Finding the right content is also challenging for sites that serve a large audience of customers with diverse profiles and whose needs evolve over time.  These issues -- and a fiercely competitive environment -- brought online investor SureTrade into partnership with iSyndicate.  The race for customers in online investing is one of the tightest on the Web.  There are now more than 100 online brokerage firms operating on the Interent, up from a handful just a few years ago.  These firms will compete for the 14 million online accounts that will be opened over the next few years.  Low-priced commissions, the original impetus behind the growth of online trading, have become commodities, so competitive advantage has to be created along other dimensions.  One of which is content.

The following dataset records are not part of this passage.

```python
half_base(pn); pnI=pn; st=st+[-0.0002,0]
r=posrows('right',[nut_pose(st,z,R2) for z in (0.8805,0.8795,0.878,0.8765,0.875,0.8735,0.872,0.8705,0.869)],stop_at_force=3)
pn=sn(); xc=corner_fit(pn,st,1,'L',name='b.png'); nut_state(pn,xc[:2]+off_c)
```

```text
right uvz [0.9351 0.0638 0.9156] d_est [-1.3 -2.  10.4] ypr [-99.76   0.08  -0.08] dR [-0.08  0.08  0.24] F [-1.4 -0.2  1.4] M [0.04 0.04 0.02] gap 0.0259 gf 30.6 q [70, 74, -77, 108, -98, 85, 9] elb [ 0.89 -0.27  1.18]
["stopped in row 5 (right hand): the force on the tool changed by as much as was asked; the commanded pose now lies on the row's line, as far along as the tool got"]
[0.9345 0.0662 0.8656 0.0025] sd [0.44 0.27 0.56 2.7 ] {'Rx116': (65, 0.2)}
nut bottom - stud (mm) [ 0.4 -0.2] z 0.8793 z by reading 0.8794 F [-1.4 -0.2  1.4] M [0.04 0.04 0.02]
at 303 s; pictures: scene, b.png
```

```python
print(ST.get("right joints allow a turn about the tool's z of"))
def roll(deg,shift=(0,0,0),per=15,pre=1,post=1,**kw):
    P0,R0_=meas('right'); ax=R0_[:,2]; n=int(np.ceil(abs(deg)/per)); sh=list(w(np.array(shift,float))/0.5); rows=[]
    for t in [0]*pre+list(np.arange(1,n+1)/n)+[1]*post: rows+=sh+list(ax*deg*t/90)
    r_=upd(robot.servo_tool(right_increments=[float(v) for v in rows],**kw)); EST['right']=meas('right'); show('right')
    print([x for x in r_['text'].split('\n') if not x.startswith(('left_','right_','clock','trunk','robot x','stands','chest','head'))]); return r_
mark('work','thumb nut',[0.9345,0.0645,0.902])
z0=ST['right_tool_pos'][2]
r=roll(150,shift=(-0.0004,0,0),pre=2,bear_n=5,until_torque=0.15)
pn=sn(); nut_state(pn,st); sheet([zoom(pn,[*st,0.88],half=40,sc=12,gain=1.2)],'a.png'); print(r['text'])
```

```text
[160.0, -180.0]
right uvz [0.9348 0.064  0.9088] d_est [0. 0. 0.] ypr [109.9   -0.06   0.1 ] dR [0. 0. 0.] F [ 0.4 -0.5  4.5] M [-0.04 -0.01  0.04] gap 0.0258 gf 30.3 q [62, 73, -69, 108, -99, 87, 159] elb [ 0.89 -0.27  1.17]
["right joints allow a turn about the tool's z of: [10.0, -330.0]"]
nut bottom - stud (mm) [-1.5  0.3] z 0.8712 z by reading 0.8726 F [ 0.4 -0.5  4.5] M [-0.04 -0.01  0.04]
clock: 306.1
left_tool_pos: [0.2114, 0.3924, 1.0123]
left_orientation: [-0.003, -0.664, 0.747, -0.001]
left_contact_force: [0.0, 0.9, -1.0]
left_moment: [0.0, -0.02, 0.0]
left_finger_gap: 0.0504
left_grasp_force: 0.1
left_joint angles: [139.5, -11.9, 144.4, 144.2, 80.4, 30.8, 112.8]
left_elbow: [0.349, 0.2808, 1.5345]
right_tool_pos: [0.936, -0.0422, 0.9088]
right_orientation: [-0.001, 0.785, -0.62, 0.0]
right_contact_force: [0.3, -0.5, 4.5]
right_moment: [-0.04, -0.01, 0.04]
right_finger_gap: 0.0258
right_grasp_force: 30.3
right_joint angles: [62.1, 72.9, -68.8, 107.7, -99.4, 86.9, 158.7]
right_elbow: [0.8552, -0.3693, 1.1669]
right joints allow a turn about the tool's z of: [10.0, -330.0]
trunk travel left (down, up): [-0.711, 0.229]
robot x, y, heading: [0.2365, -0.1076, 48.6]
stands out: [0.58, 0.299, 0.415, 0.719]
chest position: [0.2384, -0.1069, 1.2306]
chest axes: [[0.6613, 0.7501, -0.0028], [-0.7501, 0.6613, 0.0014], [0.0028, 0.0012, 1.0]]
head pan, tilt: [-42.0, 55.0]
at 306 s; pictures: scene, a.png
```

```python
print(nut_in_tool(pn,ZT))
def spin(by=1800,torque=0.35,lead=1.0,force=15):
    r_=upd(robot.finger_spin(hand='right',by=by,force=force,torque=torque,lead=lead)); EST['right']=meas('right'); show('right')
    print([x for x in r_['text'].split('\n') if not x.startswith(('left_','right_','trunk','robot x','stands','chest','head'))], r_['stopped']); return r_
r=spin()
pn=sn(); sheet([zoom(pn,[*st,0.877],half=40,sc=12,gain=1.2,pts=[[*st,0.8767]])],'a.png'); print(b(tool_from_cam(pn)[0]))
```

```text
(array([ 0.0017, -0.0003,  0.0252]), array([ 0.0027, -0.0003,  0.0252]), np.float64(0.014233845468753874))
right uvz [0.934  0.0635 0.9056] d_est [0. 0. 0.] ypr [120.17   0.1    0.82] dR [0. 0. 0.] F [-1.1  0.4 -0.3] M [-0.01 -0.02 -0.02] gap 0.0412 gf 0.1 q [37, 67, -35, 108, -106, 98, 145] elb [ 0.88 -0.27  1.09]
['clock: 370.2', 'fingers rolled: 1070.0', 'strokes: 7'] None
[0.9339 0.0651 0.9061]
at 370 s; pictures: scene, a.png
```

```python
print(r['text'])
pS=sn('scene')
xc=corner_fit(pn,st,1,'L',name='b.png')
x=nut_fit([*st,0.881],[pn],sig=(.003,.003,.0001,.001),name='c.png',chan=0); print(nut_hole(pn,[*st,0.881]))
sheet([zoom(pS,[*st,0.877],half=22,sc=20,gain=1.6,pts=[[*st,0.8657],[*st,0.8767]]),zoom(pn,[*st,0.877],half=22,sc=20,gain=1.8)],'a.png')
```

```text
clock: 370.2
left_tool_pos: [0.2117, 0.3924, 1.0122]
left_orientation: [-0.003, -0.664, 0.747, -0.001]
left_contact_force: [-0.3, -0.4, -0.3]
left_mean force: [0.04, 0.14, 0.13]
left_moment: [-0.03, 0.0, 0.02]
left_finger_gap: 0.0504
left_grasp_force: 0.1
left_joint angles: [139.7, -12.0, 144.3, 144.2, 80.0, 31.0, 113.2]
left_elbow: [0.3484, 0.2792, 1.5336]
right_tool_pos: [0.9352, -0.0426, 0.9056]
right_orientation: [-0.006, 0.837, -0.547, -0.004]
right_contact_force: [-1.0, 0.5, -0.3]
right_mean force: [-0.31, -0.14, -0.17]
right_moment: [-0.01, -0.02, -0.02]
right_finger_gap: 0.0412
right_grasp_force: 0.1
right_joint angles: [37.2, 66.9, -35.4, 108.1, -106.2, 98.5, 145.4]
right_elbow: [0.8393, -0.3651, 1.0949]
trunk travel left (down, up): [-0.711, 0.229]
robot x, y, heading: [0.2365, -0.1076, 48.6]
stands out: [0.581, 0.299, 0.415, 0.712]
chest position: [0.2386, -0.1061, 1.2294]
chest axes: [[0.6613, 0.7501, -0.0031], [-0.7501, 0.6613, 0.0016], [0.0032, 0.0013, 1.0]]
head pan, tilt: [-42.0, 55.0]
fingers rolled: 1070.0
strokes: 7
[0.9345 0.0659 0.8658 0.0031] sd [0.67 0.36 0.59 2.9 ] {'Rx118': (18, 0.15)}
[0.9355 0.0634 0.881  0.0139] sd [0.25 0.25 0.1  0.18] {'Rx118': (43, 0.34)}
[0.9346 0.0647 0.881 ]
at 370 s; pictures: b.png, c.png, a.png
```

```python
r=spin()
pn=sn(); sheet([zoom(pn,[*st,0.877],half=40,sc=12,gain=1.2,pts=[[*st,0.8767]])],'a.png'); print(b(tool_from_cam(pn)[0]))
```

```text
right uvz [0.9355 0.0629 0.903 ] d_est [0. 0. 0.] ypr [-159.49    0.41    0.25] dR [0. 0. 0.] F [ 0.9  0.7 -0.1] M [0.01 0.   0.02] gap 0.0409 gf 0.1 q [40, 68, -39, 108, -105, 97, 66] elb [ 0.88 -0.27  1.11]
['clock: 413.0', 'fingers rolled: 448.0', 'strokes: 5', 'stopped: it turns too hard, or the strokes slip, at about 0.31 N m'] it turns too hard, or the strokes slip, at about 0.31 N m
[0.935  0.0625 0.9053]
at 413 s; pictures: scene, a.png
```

SureTrade and its rivals are crafting syndication relationships at a brisk pace in order to provide news and research that will attract and keep traders.  Established brokers like Merrill Lynch, whose original research is one of the company's crown jewels, capitulated to market forces and made their reports available to registered users on a trial basis starting in November.  The experiment has netted the company 90,000 registered users, 2,000 of whom have become Merrill brokerage clients.  As reported in a recent Wall Street Journal article, Merrill will probably continue to offer a limited selection of free research to these users.  Merrill VP John Steffans is quoted as saying, "We'd like to try to keep those connections."

For SureTrade, aggregators like iSyndicate help to cost-effectively address the content needs of a diverse audience.  SureTrade VP Rich Hagen says, "Our customers range from day traders with hyperactive information consumption to moms and dads who want to pick one or two long-term investments for their kids' college funds.  We need a great deal of breadth and flexibility in our syndication relationships."   SureTrade listens to its customers and provides the content, products and services that they want and need throughout the lifecycle of the relationship.  "We have customers who come to us as novice traders," comments Hagen. "Their information needs evolve as their level of knowledge and sophistication increases over time.  We try to engage in an ongoing conversation with them so that we can adapt as necessary."   That's one of the primary benefits of working with an aggregator like iSyndicate -- subscribers can swap out content that doesn't work or is no longer effective because they aren't captive to a direct deal with a particular content provider.